Sirmione was once known as Garda, and had been a Veronese summer resort for the elite since the 1st century BC. The town had grown to become one the most important Roman cities in northeast Italy, Garda had been praised by several artists and poets of the time, including Catullus.
During the 4th and the 5th century AD, the town became an important fortified strongpoint for the defence of Lake Garda’s southern section. A settlement had existed in the area even after the Lombard conquest and had depended directly on the King for its operation. King Desiderius’s wife Ansa had founded a church and monastery in the city.
History of Scaliger Castle
In the first half of the 13th century, Sirmione fell into the hands of the Scaliger family. It is believed that the castle was founded by Mastino I della Scala. The town continued to be an important military center until the 16th century. Until the 19th century, a garrison remained in the castle. Sirmione was part of the Republic of Venice from the year 1405 till 1797 when it was acquired by Austria. Later, in the year 1888 Sirmione became a part of Unified Italy.

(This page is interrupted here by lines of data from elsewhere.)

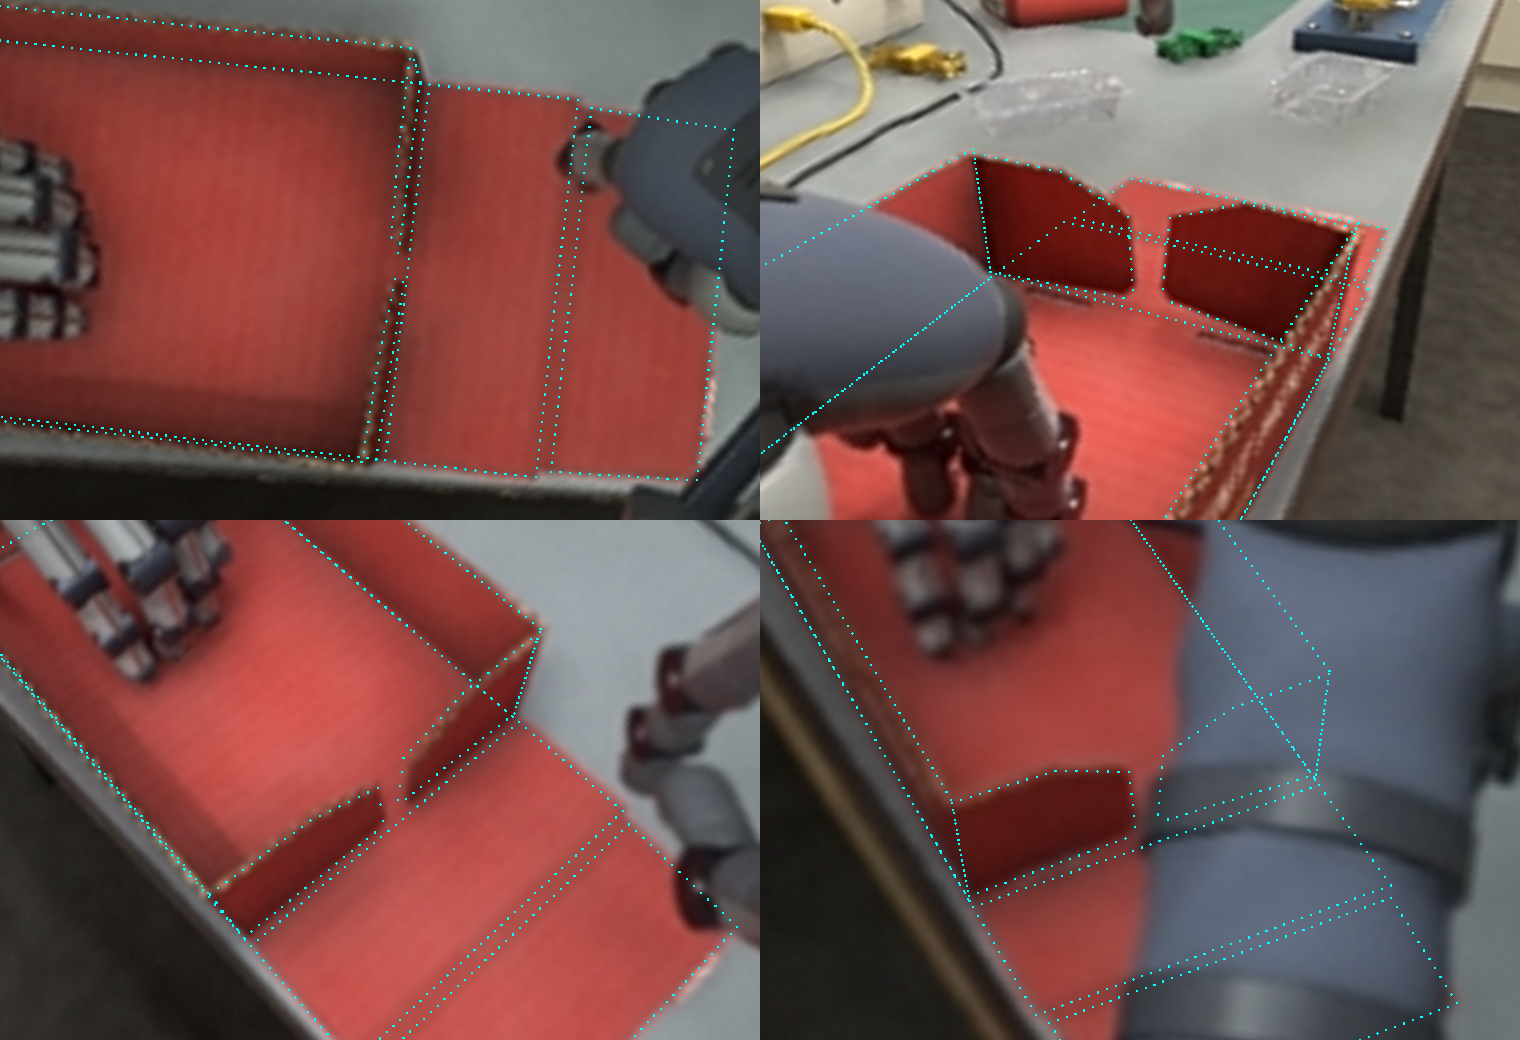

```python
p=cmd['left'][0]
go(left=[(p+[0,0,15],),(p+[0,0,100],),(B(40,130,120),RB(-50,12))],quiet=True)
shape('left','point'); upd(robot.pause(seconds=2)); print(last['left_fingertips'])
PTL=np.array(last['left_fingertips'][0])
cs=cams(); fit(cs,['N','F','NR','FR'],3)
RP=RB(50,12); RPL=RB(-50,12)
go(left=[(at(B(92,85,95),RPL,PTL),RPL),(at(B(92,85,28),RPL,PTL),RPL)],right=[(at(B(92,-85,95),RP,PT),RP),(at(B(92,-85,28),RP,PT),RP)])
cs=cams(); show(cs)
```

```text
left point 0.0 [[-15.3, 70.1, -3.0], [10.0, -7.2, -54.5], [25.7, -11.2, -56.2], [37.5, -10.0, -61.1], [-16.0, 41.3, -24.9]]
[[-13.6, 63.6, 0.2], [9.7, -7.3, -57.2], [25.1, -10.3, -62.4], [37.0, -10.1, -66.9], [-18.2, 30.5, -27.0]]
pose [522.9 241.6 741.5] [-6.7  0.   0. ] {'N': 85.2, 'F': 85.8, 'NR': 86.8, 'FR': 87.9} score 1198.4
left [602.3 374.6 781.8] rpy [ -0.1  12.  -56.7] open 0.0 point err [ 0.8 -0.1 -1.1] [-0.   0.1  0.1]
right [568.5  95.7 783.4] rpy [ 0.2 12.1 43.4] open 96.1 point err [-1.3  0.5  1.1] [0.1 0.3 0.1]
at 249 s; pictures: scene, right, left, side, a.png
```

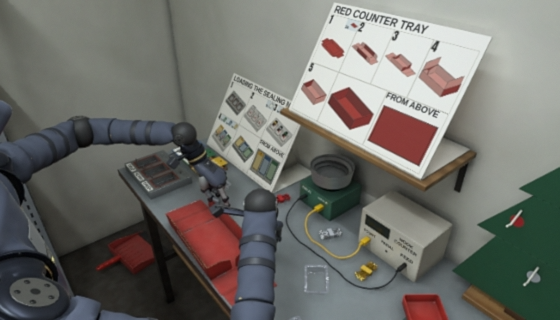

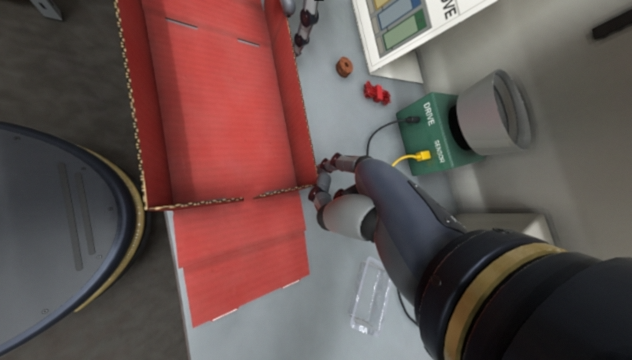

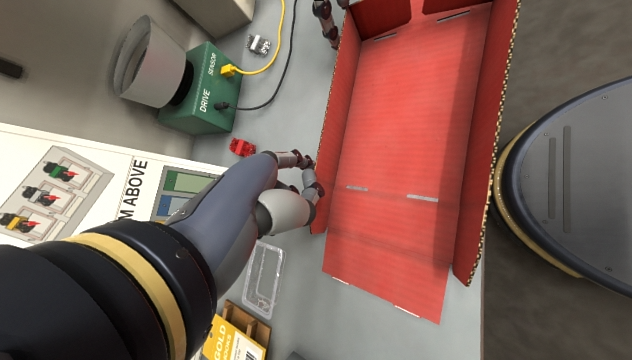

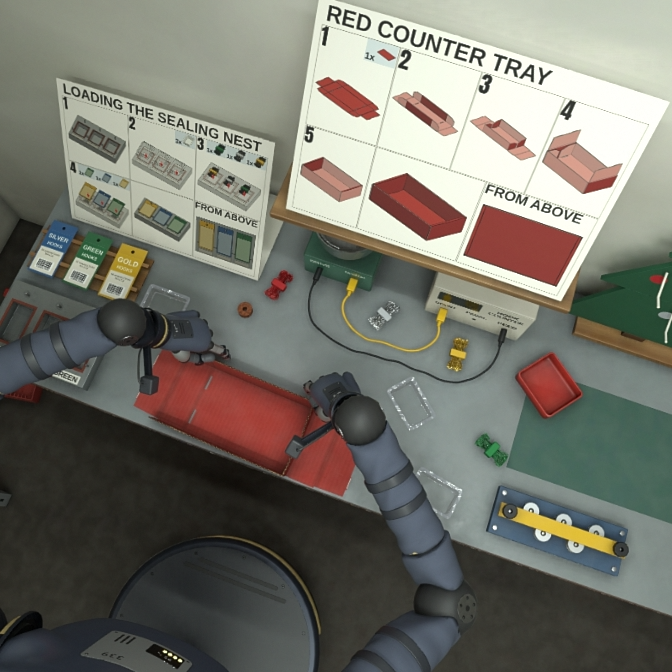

The castle was built in the 13th century and was a port fortification used widely by the fleet of the Scaliger family. The castle dominates the landscape of the town and has a large moat where ducks and swans can be seen today. There are 150 steps which lead up to the ramparts and the tower is open to public for viewing.
From the top of the tower, beautiful views of the Lake Garda can be enjoyed. The courtyard of the castle was a garden earlier where the mainland was controlled by the guards from the embrasures. The prison was located below the main keep.
The Sirmione castle has large crenellated walls and towers and an inner porch which is set in medieval and Roman stones. The entire structure is surrounded by water and a second defence wall can be reached through a drawbridge. There is also another walkway along the wall from where the striking dock can be admired. The doors were fitted with several different systems for locking. The drawbridge was for the pedestrians and carriage which had a metal sluice and had two hinged doors.